ADHD Chatter PodcastDoctor (25 years experience): ADHD Women Need To Stop Doing THIS | Dr Helen Wall
CHAPTERS
Trailer tease: validation, masking, and menopause as the tipping point
A rapid preview frames the episode’s core message: many women aren’t chasing a label—they’re seeking answers and validation. Dr. Helen Wall highlights how emotional regulation, hormones, and menopause can dramatically amplify ADHD challenges.
Why female ADHD is missed: stereotypes, clinical bias, and hidden impairment
Dr. Wall explains how outdated stereotypes (hyperactive boys) still shape clinical recognition, leaving many girls and women undiagnosed. She stresses that external success (degrees, careers) can conceal enormous unseen effort and impairment at home.
Masking from childhood: “perfect at school, meltdown at home”
The conversation turns to how girls are socially conditioned to be compliant and quiet, driving masking behaviors that fool schools and systems. Dr. Wall shares how parents often report two different children: calm at school, overwhelmed at home.
Perfectionism, people-pleasing, and self-blame in women with ADHD
Dr. Wall distinguishes between conscious perfectionism and an often unconscious fear-driven need to fit in.
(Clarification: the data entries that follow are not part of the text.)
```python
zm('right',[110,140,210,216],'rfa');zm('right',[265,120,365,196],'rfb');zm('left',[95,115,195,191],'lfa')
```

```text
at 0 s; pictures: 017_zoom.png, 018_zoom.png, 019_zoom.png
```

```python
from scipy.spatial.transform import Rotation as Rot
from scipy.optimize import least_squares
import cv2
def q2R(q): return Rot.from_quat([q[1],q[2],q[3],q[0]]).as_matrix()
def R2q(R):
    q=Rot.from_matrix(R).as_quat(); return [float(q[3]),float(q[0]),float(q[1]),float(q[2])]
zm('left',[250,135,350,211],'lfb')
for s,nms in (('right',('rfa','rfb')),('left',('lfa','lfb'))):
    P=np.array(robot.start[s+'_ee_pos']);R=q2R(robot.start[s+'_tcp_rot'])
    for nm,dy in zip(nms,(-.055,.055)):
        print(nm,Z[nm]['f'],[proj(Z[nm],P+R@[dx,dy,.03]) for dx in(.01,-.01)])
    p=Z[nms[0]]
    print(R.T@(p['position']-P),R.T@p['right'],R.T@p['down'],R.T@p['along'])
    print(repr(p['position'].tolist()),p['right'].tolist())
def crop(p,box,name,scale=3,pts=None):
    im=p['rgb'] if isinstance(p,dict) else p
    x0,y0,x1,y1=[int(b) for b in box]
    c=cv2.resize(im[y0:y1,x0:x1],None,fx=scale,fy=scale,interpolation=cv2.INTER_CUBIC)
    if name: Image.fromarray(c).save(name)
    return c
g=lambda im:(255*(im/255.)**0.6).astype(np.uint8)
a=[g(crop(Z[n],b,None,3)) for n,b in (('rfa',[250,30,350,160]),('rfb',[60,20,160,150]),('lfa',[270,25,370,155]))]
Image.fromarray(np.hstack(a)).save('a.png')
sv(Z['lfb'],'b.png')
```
Many women internalize struggles as moral failure, becoming highly self-critical due to years of misunderstanding and mislabeling.
“I get really angry”: medicine’s blind spot on women’s brains and hormones
Dr. Wall describes her frustration that clinicians are rarely taught how estrogen and progesterone affect brain function. She argues the healthcare system hasn’t caught up with modern women’s realities and workload, leaving many unsupported.
Do ADHD women deserve an apology? Owning missed diagnoses and the “thread”
Dr. Wall says women do deserve an apology and shares her own experiences of missing ADHD in long-term patients. She explains how perimenopause can reveal the “thread” running through a lifetime of struggles once executive function unravels.
Diagnosis conversations: relief, denial, and pushing back on “women want ADHD” narratives
Dr. Wall recounts that most women feel relief when ADHD is raised as a possibility, though some initially doubt it due to cultural messaging. She rejects media claims that women are “begging” for diagnoses, emphasizing they want explanations and support.
Sponsor break: Tiimo planning app
A brief ad explains Tiimo as a neurodivergent-friendly planning tool, highlighting voice transcription and an AI planning assistant designed to reduce decision paralysis.
Hormones and ADHD: dopamine, estrogen fluctuations, and monthly variability
Dr. Wall explains the neurochemical link between hormones and ADHD, focusing on estrogen’s support of dopamine (motivation, reward, focus) and effects on serotonin and emotional regulation. She notes ADHD symptoms can shift across the menstrual cycle, not just at major life stages.
Menopause as a major stress test: when scaffolding collapses amid life pressure
The episode details how perimenopause/menopause often coincides with peak life demands—career intensity, teenage children, relationship changes—making symptom escalation especially destabilizing. Awareness and preparation can help, but only if women and clinicians understand what’s happening.
How bad can it get? Crisis stories, suicide risk window, and a path back
Dr. Wall describes severe decline she’s seen in perimenopause, including job loss, relationship strain, and increased alcohol use, and highlights increased suicide risk ages 45–55. A key takeaway is that recognition and validation alone can be powerfully therapeutic and start recovery.
Hope and reframing: ADHD as difference, underdiagnosis, and advocating for care
Dr. Wall emphasizes strengths commonly seen in ADHD women and argues society frames ADHD too often as deficit. She and Alex cite underdiagnosis statistics and encourage women to seek validation, re-approach clinicians, and self-advocate even when it’s hard.
Audience Q&A: what menopause, puberty, and diet changes can mean for ADHD
Audience questions focus on preparing for menopause variability, supporting a daughter entering puberty, and whether foods can stabilize hormones. Dr. Wall stresses not everyone will have a terrible menopause experience, puberty can intensify emotional dysregulation/RSD, and diet advice is practical rather than magical.
Closing letter: “You weren’t too much—you were enough”
The episode ends with a short reflective letter to a younger self, reinforcing self-acceptance and rejecting the need to shrink oneself to fit expectations. It ties back to the episode’s themes of validation, compassion, and identity beyond stigma.